All these things my hand has made, and so all these things came to be,
declares the Lord.
But this is the one to whom I will look: he who is humble and contrite in spirit
and trembles at my word.'” (Isaiah 66:1, 2 ESV)
Wow! Do you want to get God’s attention and have Him look with favor on you? Be humble, contrite in heart, and be in awe of His Word such that you tremble at the thought of the value of it!

But tears and crying will not always be with us. There will surely come a day when death and tears and crying will be no more. I mentioned briefly the passing of my infant daughter. She was only with us for eight hours, but I know that she is not gone away, but rather she has gone ahead. When she was buried we put the reference to this verse on her gravestone.
“He will wipe away every tear from their eyes, and death shall be no more, neither shall there be mourning, nor crying, nor pain anymore, for the former things have passed away.” (Revelation 21:4 ESV)
Speaking of eternity together with the Lord can be an abstract theological discussion.

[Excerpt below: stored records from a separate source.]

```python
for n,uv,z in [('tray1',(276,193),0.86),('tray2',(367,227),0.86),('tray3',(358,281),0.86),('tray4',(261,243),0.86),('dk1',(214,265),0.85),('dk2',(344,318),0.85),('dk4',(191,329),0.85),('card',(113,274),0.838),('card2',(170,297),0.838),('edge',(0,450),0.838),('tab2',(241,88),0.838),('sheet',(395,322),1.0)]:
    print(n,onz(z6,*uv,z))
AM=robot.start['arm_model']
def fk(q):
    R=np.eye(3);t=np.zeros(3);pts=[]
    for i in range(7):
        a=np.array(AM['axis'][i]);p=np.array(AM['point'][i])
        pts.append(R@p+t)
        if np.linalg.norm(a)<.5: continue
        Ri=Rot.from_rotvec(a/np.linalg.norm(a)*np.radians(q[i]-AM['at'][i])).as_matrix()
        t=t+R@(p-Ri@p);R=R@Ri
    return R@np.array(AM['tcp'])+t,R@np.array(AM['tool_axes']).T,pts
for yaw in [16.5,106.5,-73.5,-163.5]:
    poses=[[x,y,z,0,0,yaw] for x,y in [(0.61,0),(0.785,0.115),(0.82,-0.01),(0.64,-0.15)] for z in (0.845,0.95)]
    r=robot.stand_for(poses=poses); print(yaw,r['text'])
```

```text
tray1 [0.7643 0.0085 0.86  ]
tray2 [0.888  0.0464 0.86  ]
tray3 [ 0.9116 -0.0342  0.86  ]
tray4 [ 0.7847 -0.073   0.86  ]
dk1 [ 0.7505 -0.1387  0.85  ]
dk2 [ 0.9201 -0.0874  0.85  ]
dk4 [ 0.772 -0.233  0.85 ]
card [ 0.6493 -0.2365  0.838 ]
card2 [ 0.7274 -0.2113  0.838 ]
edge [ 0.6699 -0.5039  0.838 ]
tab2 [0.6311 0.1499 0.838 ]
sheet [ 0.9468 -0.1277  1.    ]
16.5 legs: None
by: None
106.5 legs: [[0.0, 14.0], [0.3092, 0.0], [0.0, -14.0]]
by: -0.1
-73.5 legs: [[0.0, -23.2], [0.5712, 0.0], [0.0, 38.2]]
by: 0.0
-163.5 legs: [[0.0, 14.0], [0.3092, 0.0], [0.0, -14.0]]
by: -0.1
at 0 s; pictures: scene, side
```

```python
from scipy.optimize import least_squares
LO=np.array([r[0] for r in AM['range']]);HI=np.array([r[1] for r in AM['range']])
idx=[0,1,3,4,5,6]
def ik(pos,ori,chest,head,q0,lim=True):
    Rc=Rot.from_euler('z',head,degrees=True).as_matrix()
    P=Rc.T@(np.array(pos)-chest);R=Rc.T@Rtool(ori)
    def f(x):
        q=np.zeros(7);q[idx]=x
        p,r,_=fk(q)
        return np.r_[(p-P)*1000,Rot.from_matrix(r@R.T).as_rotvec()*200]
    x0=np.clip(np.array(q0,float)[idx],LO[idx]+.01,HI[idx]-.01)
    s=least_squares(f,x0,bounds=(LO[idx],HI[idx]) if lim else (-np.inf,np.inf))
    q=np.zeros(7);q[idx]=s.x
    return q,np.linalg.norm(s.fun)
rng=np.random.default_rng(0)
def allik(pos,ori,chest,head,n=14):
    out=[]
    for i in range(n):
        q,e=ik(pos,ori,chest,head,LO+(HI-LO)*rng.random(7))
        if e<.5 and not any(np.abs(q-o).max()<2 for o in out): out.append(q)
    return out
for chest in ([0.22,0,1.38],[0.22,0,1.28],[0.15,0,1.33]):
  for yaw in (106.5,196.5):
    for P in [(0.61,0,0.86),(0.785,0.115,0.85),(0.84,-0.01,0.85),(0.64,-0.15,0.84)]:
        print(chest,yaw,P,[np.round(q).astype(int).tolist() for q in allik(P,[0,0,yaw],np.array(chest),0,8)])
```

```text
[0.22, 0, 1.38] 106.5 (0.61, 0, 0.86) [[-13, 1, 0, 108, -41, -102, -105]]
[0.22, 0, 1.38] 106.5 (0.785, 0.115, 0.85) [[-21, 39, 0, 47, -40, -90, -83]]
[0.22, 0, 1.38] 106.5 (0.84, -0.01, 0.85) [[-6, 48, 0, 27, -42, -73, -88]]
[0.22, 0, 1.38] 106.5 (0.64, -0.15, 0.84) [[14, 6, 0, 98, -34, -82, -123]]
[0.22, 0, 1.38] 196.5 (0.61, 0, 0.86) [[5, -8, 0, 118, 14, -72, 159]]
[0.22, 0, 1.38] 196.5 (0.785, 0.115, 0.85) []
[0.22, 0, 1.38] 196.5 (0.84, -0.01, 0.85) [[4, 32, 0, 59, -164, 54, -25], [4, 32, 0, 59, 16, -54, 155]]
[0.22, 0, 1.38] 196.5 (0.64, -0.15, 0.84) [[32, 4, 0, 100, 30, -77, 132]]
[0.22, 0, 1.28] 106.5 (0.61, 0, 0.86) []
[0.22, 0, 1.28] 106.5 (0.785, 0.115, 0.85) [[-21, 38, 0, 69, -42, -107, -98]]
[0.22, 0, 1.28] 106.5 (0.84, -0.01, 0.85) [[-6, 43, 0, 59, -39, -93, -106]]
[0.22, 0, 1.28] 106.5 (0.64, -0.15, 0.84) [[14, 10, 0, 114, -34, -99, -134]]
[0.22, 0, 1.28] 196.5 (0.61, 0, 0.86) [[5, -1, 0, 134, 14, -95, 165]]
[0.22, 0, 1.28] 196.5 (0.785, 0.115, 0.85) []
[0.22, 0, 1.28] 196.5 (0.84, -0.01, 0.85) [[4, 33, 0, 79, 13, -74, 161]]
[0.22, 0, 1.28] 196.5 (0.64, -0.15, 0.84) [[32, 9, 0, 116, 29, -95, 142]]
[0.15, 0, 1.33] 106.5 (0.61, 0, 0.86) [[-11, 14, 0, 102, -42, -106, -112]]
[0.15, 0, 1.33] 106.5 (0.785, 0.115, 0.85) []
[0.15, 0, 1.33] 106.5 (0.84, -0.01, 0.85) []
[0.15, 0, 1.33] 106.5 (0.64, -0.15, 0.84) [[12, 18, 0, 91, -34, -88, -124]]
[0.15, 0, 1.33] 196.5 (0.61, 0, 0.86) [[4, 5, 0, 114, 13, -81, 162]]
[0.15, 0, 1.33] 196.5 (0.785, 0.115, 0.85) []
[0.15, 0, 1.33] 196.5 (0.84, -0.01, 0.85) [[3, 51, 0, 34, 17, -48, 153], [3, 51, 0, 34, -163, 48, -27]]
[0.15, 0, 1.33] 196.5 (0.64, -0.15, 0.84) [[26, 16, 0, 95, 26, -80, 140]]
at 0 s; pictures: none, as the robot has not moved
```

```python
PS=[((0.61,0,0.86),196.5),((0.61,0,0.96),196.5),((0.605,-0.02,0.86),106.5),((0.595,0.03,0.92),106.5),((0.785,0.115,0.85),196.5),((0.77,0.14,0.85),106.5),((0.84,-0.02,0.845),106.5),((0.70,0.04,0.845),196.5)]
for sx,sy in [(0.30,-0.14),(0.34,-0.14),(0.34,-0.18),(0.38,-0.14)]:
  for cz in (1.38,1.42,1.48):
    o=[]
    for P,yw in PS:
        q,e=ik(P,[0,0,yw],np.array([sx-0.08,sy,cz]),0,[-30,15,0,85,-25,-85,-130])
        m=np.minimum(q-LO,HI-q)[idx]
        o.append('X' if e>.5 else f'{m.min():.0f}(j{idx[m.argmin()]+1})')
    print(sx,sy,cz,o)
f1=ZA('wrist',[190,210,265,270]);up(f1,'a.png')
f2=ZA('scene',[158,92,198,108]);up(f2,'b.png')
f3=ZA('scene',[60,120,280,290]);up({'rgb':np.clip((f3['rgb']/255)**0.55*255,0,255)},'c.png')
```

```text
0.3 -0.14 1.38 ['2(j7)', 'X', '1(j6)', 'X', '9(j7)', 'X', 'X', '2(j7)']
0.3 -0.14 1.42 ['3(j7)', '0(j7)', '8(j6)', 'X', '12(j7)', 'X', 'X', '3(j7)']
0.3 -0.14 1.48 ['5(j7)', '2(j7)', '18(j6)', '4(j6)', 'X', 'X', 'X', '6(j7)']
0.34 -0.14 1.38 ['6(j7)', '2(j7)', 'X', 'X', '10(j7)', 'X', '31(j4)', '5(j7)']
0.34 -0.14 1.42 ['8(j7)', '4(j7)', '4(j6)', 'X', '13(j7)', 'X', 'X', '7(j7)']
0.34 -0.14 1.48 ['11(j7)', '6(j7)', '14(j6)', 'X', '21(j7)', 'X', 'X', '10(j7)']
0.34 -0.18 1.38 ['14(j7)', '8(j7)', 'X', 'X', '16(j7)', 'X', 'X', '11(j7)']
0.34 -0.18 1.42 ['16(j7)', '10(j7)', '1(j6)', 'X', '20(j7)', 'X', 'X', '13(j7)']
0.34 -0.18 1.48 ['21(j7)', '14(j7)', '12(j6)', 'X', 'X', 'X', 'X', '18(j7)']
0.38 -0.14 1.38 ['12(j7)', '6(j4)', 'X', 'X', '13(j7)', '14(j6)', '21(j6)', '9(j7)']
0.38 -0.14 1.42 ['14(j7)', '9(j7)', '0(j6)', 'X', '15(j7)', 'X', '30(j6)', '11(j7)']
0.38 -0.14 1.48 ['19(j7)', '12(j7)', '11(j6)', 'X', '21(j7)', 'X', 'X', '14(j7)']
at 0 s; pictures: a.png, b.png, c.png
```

But all of that changes when you face reality and no safety net, and faith in the Everlasting arms is all you’ve got to stand on. But rest assured, the God who spoke the universe into existence and sent His only begotten Son to redeem us cannot lie, and what he has promised will surely come to pass.
Weeping may last the night, but there will most definitely be joy in that eternal morning!